Molecular parameters ^

LOC reads directly files in the format of the Lamda database .

Output files ^

Spectrum files ^

The spectra are saved to binary files. Currently the file names are similar to prefix.molecule.01-00.bin, where prefix is given in the ini-file, molecule is replaced by the actual name of the molecule (species), and the number give the transition (based on the 0-offset numbering of energy levels). The file contains:

  • three 4-byte integers that give the number of pixels along the two map pixels (NX, NY), and the number of velocity channels (NCHN)
  • two 4-byte floating point numbers giving the velocity of the first channel and the channel width (km/s)
  • a cube with dimensions (NX, NY, NCHN+2), consisting of 4-byte floating point numbers. Each vector of NCHN+2 elements starts with the x- and y-offsets, followed by the channel values

Excitation temperature ^

Excitation temperatures are saved to binary files, named combining the prefix (as given in the ini-file), the name of the molecule and the transition, and with an ending of tex.
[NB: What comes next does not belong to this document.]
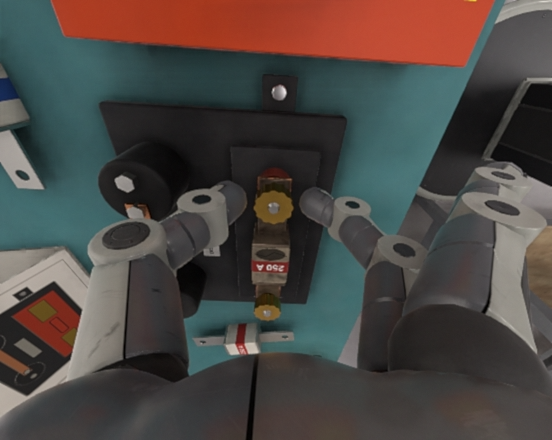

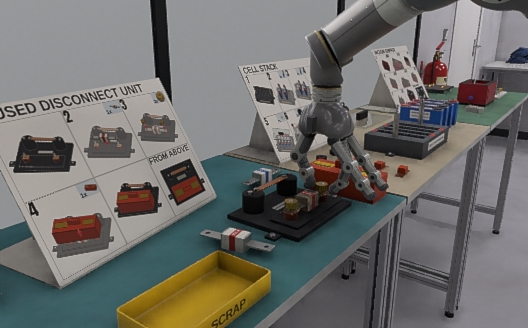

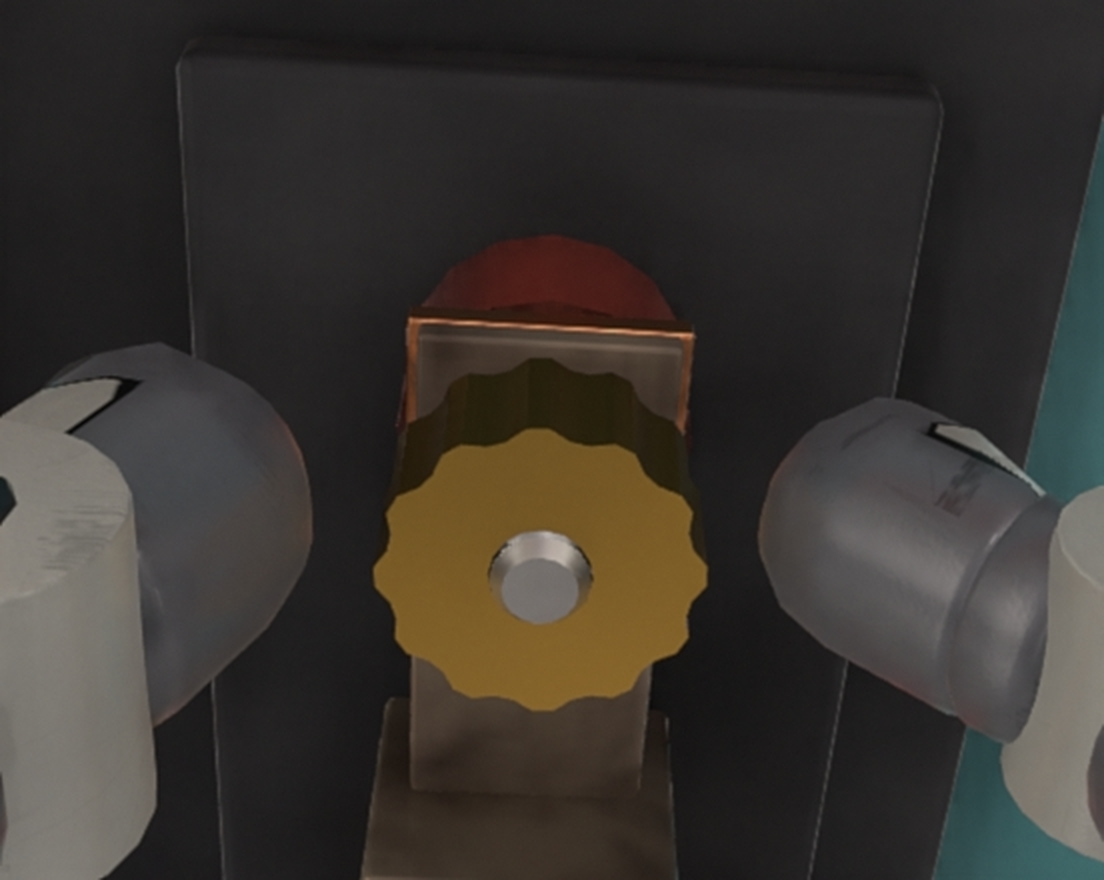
The file

  • starts with four 4-byte integers, the dimensions of the model cloud (NX, NY, NZ), and the number of excitation levels included in the calculation (LEVELS)
  • ends with a (NX, NY, NZ) cube of excitation temperature values for the chosen transition, saved as 4-byte floating point numbers

Cooling rates ^

The cooling rates are saved to a plain binary file that consists of one 4-byte value per cell. The values are the cooling rates in cgs units.
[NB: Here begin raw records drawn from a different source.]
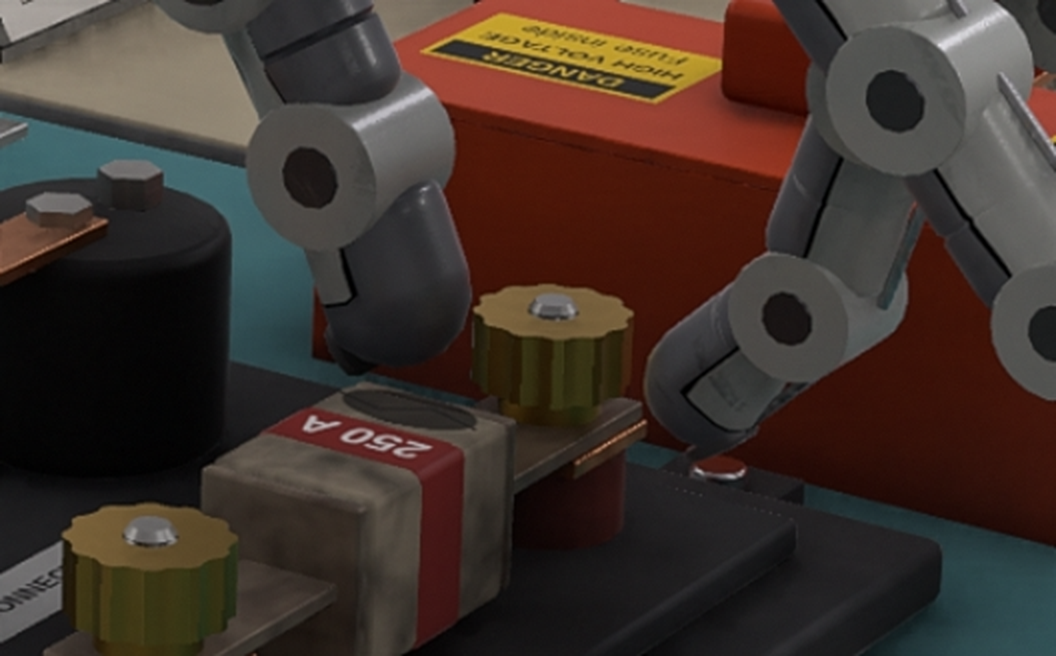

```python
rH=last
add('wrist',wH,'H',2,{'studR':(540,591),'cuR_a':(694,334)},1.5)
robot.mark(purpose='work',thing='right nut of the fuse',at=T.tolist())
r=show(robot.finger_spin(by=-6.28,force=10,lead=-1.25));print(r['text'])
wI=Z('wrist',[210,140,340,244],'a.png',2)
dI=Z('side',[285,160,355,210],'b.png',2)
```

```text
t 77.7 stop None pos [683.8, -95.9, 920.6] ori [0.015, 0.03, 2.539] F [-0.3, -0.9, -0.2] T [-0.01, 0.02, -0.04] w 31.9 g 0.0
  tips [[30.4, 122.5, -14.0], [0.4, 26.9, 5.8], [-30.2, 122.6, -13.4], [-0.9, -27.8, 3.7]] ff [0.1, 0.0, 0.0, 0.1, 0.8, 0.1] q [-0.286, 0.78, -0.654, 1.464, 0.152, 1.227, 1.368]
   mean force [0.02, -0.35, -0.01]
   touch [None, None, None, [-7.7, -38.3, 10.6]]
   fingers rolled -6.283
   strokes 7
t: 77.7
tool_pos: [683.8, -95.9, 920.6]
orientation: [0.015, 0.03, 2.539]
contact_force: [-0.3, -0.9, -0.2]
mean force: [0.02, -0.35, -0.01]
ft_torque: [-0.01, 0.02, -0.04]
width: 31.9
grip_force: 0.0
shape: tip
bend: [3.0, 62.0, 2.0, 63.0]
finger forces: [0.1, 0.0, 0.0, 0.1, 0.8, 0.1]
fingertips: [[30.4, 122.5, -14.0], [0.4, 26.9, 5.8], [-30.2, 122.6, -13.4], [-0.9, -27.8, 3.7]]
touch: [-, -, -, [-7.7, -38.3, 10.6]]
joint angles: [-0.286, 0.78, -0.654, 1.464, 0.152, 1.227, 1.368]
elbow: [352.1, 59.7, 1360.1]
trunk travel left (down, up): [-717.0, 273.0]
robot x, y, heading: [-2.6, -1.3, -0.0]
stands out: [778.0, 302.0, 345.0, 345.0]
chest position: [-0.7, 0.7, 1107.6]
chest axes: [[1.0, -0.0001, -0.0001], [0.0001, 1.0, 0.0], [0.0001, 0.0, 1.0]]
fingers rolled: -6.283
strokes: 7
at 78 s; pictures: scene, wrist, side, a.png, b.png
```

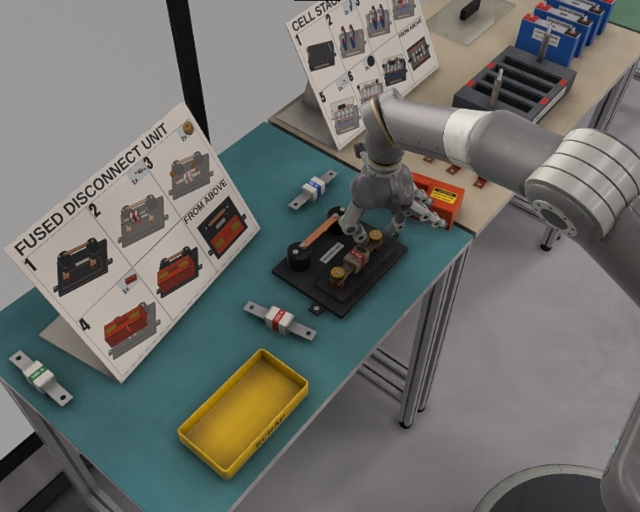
Examples of run times for a 3D model ^

Below are some example of the run times on different computer systems. The model has a 121³ 3d cartesian grid. One is calculating CO spectra, taking into account the ten first energy levels and running the simulations with 128 velocity channels. The OpenCL platforms include Intel, NVidia, and AMD GPUs as well as CPUs that are used either with the open-source POCL or the Intel’s own OpenCL implementations. The run times are given in seconds, for a complete run that includes five iterations and the final writing of the spectrum files. Therefore, the serial Python host code and the IO stand for several seconds of the total run time.

  Run time    Device
  (seconds)
  =====================
  
  Dell XPS laptop
  ------------------------------
  853.87    CPU: Intel i7-8550U 1.80GHz, 4 cores, POCL implementation
  855.89    CPU: Intel i7-8550U 1.80GHz, 4 coresm Intel driver
  279.62    GPU: Intel UHD Graphics 620, Intel driver
  249.54    GPU: Intel UHD Graphics 620, Intel NEO driver
  46.39     GPU: AMD Radeon VII (external GPU enclosure)
        
  Laptop 2 (Tuxedo)
  ------------------------------
  351.70    CPU: Intel i7-8700K CPU @ 3.70GHz, 6 cores, POCL
  31.24     GPU: NVidia GeForce GTX 1080

  Desktop computer
  ------------------------------
  64.68     CPU: AMD Ryzen Threadripper 3960x, 24 cores, POCL
  30.19     GPU: NVidia GeForce GTX 1080 Ti
  14.89     GPU: NVidia GeForce RTX 3090

GPUs are generally more efficient that CPUs but also show a factor of ten differences between the cards. A modern multi-core CPU system does get close. However, the comparison does not include the latest GPU cards, which can be expected to be again a few times faster than the fastest GPUs in the above list.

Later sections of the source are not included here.